There are 10 types of childhood trauma measured in the CDC-Kaiser Permanente Adverse Childhood Experiences Study. (There are many others…see below.)
Five are personal — physical abuse, verbal abuse, sexual abuse, physical neglect, and emotional neglect.
Five are related to other family members: a parent who’s an alcoholic, a mother who’s a victim of domestic violence, a family member in jail, a family member diagnosed with a mental illness, and experiencing divorce of parents.
Each type of trauma counts as one. So a person who’s been physically abused, with one alcoholic parent, and a mother who was beaten up has an ACE score of three.
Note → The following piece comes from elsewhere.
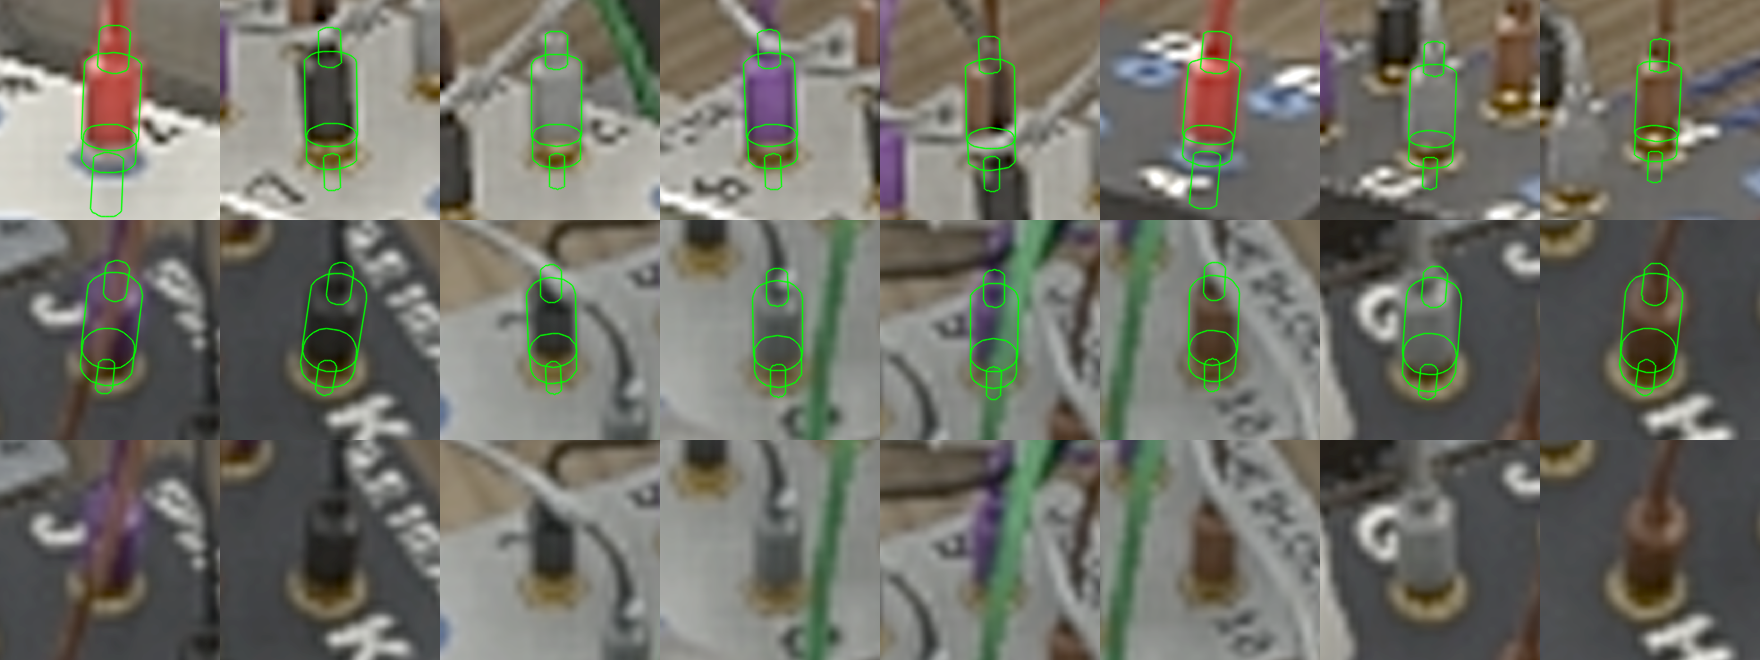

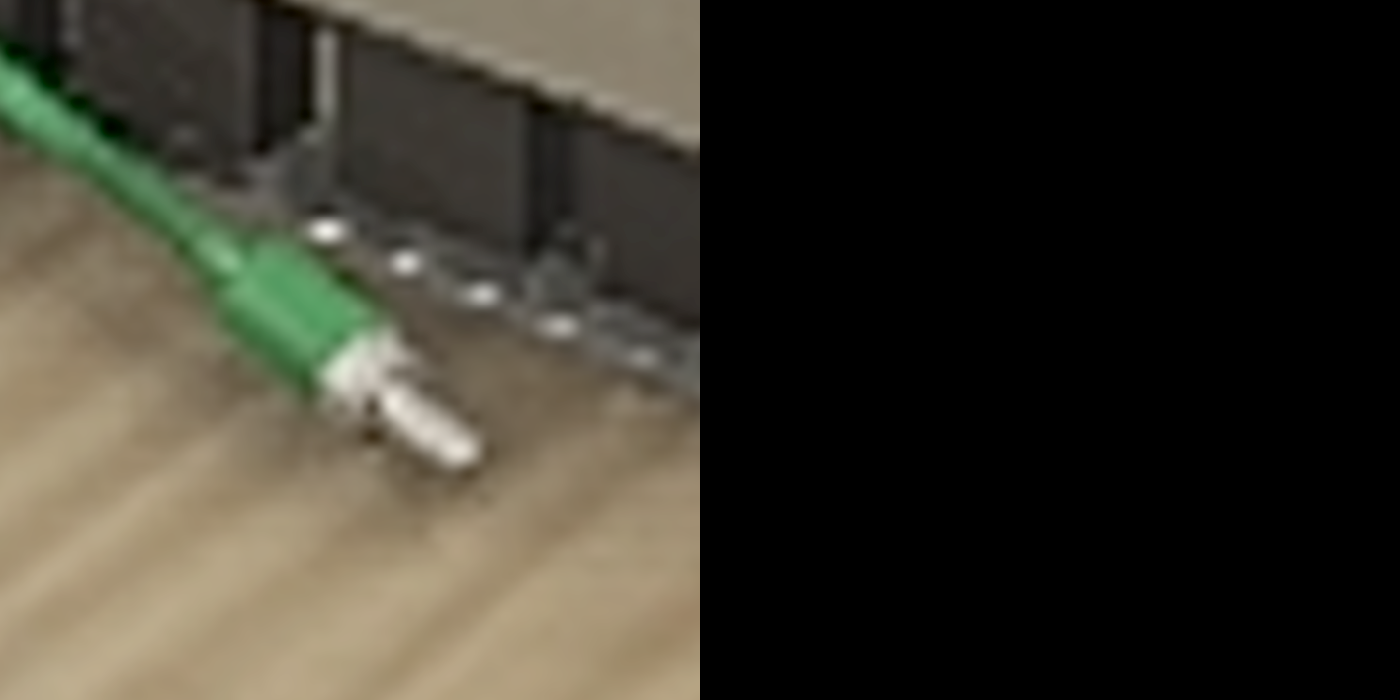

There are, of course, many other types of childhood trauma — racism, bullying, watching a sibling being abused, losing a caregiver (grandmother, mother, grandfather, etc.), homelessness, surviving and recovering from a severe accident, witnessing a father being abused by a mother, witnessing a grandmother abusing a father, involvement with the foster care system, involvement with the juvenile justice system, etc. The ACE Study included only those 10 childhood traumas because those were mentioned as most common by a group of about 300 Kaiser members; those traumas were also well studied individually in the research literature.
The most important thing to remember is that the ACE score is meant as a guideline: If you experienced other types of toxic stress over months or years, then those would likely increase your risk of health consequences, depending on the positive childhood experiences you had (see below).